25/12/2018
Renacer para encontrarnos.
Navidad.
Is 52, 7-10
Sal 97, 1-6
Hb 1, 1-6
Jn 1, 1-18
Nadie discute el esplendor de la explosión
primaveral. Son patentes sus efectos. Sin embargo, pasa prácticamente
desapercibido el hecho de que ese florecer comienza a gestarse en estas fechas.
El invierno inicia su existencia cediendo paso a la luz que poco a poco va diluyendo
la oscuridad. Dios es, desde siempre, el ser que vive en relación con otros,
por eso es trino, por eso es creador, por eso se hace hombre. Y se hace hombre tal
como el invierno llega, con la sencillez de quien vive dejando paso a los
otros. Sin imponerse, sin algaradas, con el único ruido del llanto que rompe la
noche al llenar sus pulmones de aire por primera vez. Antes que su santo brazo,
este niño desnudó su fragilidad y las naciones de la tierra no pudieron
reconocerlo. Puso su tienda entre nosotros pero pasó inadvertido porque nadie
esperaba que llegase en esa desvalida escala.
En la desvalida escala de un ser que nace libre, sin
imposiciones, con la posibilidad de llegar a ser plenamente feliz y realizado. Dios mismo nos hizo así: capaces
de alcanzar cimas insospechadas. Pero lo hizo sin consultarnos, como quien da
un regalo inesperado, fuera de fecha, sin motivo, por pura gratuidad. Llegado
el momento adecuado para cada uno, quiere, también él, nacer así: en la
debilidad absoluta. Con eso nos revela su naturaleza amorosa, volcada en cada
uno de nosotros y nos desvela también nuestra posibilidad de aceptar plenamente
su regalo y volver a nacer como él. En ese momento preciso, en medio de una
crisis o en algún proceso de cambio, tal vez cuando se derrumban las
seguridades o cuando descubres otras diferentes… justo allí donde menos lo
esperabas Dios vuelve a sorprenderte y te susurra: “Soy tú” y todo se transfigura
con la invitación a volver a empezar, de aceptar el don y dejar que él nazca en
tu interior a la vez que tu naces de nuevo.

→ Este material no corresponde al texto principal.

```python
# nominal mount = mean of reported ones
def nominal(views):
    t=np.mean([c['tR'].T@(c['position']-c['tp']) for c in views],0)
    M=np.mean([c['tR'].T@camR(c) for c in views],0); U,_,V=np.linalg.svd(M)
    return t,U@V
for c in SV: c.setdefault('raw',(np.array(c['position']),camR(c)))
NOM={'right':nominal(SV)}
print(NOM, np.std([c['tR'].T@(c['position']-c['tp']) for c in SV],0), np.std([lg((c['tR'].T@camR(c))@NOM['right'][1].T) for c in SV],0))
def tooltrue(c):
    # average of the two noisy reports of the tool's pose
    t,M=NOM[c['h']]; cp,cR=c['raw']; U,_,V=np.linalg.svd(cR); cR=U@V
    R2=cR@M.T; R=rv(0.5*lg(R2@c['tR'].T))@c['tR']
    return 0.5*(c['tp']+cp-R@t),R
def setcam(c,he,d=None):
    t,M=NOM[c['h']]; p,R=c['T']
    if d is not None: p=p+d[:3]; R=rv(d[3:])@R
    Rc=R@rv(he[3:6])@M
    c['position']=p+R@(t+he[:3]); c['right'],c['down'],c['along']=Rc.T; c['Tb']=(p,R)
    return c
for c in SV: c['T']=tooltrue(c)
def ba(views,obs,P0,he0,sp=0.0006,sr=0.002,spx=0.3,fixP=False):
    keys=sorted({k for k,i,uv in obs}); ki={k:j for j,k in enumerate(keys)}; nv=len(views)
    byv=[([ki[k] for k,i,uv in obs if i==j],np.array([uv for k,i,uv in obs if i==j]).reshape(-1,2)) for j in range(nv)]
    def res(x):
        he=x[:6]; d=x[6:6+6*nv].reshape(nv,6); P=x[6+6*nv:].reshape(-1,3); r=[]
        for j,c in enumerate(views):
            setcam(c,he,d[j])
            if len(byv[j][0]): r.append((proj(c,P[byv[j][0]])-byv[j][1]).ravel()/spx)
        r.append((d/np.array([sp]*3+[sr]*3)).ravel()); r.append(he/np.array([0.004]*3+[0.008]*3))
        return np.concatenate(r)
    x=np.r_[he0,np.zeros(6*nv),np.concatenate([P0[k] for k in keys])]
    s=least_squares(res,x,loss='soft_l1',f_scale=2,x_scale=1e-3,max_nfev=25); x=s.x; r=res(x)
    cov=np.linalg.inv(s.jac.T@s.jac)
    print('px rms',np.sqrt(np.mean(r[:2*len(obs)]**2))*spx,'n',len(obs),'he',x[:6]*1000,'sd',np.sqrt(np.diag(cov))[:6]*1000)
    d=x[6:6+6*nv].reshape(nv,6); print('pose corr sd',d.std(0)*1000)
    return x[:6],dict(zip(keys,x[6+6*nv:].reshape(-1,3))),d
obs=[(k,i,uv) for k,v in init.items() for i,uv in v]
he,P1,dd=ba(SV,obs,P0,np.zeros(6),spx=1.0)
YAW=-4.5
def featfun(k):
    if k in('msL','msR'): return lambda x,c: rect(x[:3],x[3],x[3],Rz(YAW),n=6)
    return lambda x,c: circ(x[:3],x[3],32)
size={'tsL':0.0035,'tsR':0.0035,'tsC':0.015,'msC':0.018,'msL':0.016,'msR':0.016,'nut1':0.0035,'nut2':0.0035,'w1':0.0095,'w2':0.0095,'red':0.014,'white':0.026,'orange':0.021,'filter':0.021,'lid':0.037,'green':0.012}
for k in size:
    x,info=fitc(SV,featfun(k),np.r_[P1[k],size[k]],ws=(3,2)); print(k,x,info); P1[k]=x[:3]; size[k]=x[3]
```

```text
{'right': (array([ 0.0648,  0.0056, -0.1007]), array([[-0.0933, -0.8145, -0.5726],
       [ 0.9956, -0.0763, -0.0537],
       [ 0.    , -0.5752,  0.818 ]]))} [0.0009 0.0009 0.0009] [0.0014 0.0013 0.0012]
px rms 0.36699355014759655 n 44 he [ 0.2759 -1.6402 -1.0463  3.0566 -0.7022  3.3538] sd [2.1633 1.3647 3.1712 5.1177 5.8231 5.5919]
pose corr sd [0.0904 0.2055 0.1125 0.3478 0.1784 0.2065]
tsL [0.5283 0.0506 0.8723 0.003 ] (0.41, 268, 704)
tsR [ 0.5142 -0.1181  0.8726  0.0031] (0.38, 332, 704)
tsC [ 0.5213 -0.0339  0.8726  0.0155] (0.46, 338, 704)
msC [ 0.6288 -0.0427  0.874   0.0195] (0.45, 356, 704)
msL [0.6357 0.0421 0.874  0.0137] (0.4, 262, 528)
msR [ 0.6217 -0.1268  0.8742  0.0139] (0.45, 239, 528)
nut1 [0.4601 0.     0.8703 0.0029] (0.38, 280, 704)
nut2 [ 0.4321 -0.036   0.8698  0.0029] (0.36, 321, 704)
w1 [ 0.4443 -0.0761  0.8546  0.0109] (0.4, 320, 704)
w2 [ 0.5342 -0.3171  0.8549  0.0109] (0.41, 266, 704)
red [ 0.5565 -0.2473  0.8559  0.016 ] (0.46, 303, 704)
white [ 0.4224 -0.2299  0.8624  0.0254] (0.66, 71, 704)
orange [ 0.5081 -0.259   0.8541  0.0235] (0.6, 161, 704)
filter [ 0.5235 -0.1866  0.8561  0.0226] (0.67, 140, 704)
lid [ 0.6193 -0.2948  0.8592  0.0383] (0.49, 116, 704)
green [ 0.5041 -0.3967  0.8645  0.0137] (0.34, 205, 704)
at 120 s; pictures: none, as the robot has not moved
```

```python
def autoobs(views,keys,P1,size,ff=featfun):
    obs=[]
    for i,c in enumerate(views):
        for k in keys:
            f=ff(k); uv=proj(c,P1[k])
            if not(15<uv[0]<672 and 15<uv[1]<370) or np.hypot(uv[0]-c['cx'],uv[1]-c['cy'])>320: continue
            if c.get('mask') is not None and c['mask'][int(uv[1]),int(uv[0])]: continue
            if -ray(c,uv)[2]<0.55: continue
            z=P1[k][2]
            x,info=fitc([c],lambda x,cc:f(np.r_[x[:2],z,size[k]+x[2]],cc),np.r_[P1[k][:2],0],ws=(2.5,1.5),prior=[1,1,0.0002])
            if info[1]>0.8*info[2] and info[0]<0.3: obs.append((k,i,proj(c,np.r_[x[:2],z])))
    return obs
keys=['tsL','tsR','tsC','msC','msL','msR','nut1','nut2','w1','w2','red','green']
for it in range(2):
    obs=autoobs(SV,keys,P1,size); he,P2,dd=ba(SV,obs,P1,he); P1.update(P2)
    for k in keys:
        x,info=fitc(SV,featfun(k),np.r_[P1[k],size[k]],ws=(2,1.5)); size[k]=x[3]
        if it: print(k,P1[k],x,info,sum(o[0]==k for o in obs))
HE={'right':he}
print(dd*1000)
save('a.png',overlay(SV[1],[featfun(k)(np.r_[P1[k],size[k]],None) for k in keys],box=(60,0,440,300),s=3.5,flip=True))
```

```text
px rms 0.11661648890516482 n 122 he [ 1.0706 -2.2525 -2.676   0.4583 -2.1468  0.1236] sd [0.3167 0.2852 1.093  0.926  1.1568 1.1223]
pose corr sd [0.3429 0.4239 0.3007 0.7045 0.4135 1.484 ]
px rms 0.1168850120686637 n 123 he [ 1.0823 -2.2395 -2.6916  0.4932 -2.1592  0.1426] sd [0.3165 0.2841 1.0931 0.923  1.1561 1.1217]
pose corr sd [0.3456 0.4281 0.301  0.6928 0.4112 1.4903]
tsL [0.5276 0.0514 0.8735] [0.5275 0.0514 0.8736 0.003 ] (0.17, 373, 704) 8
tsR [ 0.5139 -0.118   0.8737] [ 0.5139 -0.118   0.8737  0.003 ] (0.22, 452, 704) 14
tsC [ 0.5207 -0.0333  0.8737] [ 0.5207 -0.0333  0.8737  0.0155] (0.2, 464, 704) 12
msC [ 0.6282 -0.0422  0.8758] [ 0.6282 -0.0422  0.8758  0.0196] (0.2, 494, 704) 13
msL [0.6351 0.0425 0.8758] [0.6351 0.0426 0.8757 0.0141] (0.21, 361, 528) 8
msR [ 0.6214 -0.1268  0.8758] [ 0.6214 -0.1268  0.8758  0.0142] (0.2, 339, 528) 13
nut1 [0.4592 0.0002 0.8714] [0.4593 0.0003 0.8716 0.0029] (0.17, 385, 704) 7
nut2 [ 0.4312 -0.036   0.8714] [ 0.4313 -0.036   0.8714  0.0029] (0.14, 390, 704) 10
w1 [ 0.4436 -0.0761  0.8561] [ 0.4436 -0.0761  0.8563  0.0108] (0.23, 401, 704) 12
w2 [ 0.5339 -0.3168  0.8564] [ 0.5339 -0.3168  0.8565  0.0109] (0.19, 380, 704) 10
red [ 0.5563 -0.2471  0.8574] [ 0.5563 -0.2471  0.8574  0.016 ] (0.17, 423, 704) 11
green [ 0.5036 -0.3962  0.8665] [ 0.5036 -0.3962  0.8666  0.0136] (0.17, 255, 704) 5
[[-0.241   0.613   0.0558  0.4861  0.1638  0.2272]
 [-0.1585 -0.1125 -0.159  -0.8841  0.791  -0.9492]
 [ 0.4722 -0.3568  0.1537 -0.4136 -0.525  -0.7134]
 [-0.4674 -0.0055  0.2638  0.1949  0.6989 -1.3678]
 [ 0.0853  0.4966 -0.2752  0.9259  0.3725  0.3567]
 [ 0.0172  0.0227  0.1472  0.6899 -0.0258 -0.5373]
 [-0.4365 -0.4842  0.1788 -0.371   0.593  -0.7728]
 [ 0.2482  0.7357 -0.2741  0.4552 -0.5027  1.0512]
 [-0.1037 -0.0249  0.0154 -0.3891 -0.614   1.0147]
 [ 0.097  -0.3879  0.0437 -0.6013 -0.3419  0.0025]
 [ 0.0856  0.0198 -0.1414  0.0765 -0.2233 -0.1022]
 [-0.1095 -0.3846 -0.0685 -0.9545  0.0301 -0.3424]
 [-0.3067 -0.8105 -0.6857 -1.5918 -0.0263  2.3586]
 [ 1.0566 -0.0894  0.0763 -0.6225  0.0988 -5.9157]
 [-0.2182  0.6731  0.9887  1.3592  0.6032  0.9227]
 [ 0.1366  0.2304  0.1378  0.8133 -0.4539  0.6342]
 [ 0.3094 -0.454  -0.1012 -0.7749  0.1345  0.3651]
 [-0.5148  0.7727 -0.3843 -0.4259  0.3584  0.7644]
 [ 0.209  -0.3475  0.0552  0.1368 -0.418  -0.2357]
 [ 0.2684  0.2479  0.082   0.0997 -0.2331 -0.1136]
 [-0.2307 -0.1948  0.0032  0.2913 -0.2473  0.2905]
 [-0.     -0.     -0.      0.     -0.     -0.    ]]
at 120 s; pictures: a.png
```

Volver a ser niño. Experimentarlo todo con la
curiosidad de quien no lo ha visto antes, preguntar por todo con la sincera intención
de conocerlo y la mente abierta de quien no da nada por sabido, amar con la espontaneidad
de quien se reconoce tan necesitado como aquél que tiene enfrente. Sólo el
adulto que se hace niño puede relacionarse con la sinceridad que evita dañar a
nadie; acepta de las manos de Dios una flor para deponer sus armas; se reconoce
en la mirada de los buscadores de paz y en las manos de los luchadores por la
justicia; hace siempre el amor con la misma ilusión del primer día; saborea la
mesa compartida con la fruición propia
de quien se ha visto solo anteriormente; se vacía a sí mismo para dejar sitio a
todos y se muestra transparente y leal,
aunque no siempre sea fácil; puede ver en su familia y amigos mucho más de lo
que se ve y los acepta como son, aunque a veces cueste; escruta en todos los
demás cualquier resquicio que pueda mostrarle un pedazo de su alma, de la
naturaleza que ambos comparten y se esfuerza por descubrir en el contrario el
Dios que también habita en él, aunque aún no lo sepa. Antes o después, Dios
nace en todo ser humano tal como ha nacido ya en la totalidad de su creación.
Por encima de la sangre y de los afectos, estamos llamados a reconocerle y a unirnos
en él como hijos y hermanos. Es esa realidad santa, por lo costosa y gozosa,
que llamamos pueblo, reino, cuerpo donde nos encontramos todos.